Проводив его, Мария Андреевна прошла в оружейную, где ей обыкновенно лучше всего думалось, и попыталась еще раз сопоставить факты. Из этого, однако, ничего не вышло: мысли разбегались, как испуганные тараканы, и детали головоломки не желали складываться хоть во что-то осмысленное. Княжне подумалось даже, что никакой головоломки может вовсе и не существует: странности, замеченные ею в поведении немца, не выходили за пределы допустимых отклонений от общепринятой нормы.
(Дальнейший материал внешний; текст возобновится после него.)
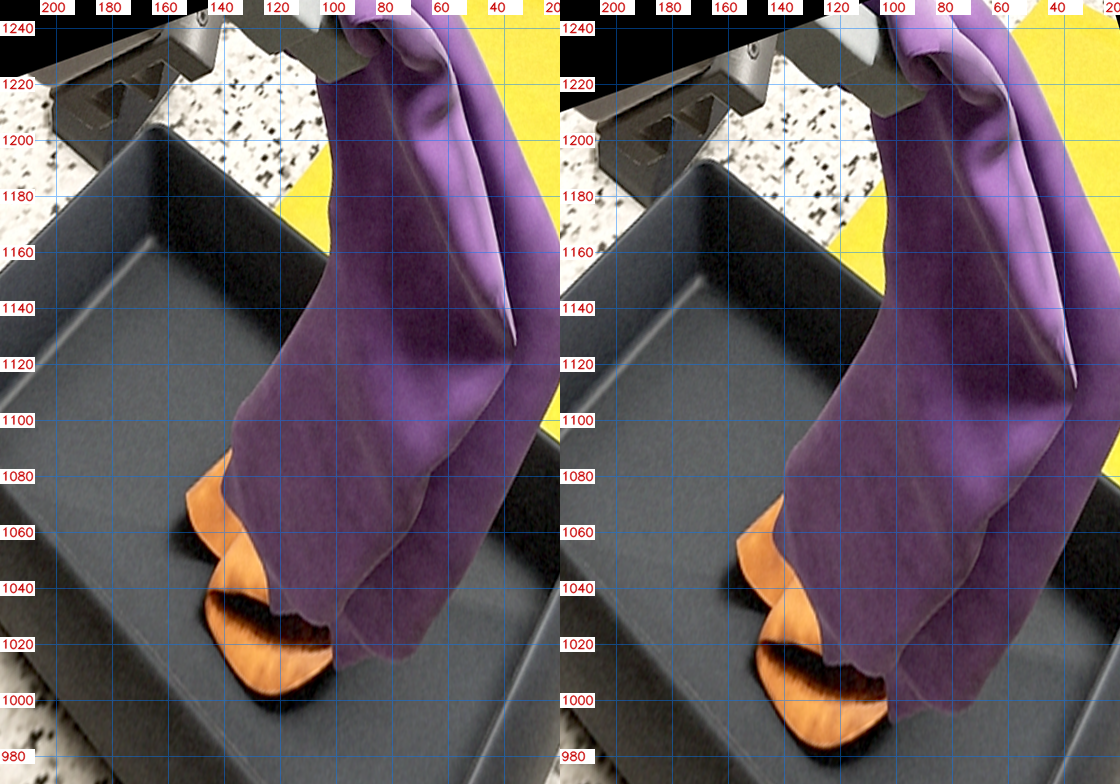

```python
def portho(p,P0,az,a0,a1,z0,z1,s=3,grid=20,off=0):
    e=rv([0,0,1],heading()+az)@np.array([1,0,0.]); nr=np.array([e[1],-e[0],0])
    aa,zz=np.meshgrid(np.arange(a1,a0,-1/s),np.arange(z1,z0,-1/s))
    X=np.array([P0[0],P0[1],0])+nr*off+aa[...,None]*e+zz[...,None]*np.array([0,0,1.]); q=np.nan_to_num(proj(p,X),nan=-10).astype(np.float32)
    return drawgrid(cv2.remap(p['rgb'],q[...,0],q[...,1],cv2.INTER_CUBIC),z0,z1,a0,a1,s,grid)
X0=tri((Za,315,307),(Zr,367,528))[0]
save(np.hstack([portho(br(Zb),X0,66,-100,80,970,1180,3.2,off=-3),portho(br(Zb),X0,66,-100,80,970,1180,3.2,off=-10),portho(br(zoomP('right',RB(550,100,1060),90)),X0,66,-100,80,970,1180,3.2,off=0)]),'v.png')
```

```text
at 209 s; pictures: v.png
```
Подумав о норме, княжна невесело усмехнулась. Ее Величество Норма! И кто бы о ней говорил... Ведь сама она, княжна Мария Андреевна Вязмитинова, до сих пор слыла среди городских сплетниц не совсем нормальной, и, если бы не ее богатство и не помощь влиятельных друзей, неизвестно, как сложилась бы ее жизнь. Так ей ли судить немца, который, быть может, затеял весь этот фарс с одной-единственной целью — месячишко пожить за чужой счет, поесть досыта и поспать на чистых простынях?
Мария Андреевна сама не заметила, как ноги привели ее к дверям студии, оборудованной ею здесь же, во втором этаже. Княжна положила ладонь на резную медь дверной ручки и на мгновение застыла, не решаясь войти. Она даже оглянулась по сторонам, проверяя, нет ли в коридоре кого из прислуги, и движение это поневоле вышло вороватым. Княжна тут же спохватилась и сердито закусила нижнюю губку: она была у себя дома, стояла на пороге собственной студии, в которой к тому же никого не было, и имела полное право туда войти.
Тем не менее овладевшее ею странное смущение не улетучилось. Марии Андреевне почему-то казалось, что она ведет себя не слишком достойно, подглядывая за собственным гостем, выслеживая его и пытаясь уличить во лжи, которая, вероятнее всего, не таила в себе никакой угрозы.
Поэтому, повернув дверную ручку, княжна приоткрыла дверь осторожно, почти крадучись, и для начала просунула голову в образовавшуюся щель, как делала, бывало, в детстве, без спроса входя в кабинет, где работал над своими мемуарами старый князь. Это воспоминание неожиданно резануло ее такой острой болью, что княжна на мгновение перестала дышать и зажмурилась, пытаясь сдержать подступившие к глазам слезы.